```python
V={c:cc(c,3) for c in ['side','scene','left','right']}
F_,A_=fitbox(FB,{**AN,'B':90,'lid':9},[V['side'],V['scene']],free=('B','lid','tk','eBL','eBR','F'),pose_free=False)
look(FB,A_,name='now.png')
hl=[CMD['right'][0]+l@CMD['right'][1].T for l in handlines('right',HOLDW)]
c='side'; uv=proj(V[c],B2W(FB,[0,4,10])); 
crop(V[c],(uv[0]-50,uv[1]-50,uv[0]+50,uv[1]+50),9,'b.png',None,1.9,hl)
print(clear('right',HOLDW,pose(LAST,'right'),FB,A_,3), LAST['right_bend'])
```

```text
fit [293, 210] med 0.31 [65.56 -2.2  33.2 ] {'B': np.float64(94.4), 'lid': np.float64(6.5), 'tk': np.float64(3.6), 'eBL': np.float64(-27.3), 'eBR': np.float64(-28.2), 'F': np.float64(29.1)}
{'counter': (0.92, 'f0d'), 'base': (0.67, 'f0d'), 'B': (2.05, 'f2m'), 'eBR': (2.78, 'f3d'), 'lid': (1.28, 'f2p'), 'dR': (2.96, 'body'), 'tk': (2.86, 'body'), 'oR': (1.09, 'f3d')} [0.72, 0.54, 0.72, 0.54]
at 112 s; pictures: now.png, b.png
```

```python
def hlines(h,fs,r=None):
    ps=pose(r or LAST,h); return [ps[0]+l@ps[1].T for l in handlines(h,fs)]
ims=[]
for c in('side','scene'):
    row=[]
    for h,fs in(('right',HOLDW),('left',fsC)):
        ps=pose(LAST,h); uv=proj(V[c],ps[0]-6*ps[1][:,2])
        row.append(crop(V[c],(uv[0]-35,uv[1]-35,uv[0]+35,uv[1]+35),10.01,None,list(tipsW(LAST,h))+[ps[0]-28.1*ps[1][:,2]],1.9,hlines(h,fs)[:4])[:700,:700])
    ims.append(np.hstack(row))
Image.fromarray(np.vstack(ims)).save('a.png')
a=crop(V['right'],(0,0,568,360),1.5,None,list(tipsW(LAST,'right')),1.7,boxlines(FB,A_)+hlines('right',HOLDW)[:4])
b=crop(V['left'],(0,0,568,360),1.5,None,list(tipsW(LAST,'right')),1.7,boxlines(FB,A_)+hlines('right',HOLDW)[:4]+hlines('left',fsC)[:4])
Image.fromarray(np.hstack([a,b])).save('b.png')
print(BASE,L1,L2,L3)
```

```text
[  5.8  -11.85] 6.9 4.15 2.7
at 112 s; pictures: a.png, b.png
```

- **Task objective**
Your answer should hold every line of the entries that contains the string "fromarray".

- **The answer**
Image.fromarray(np.vstack(ims)).save('a.png')
Image.fromarray(np.hstack([a,b])).save('b.png')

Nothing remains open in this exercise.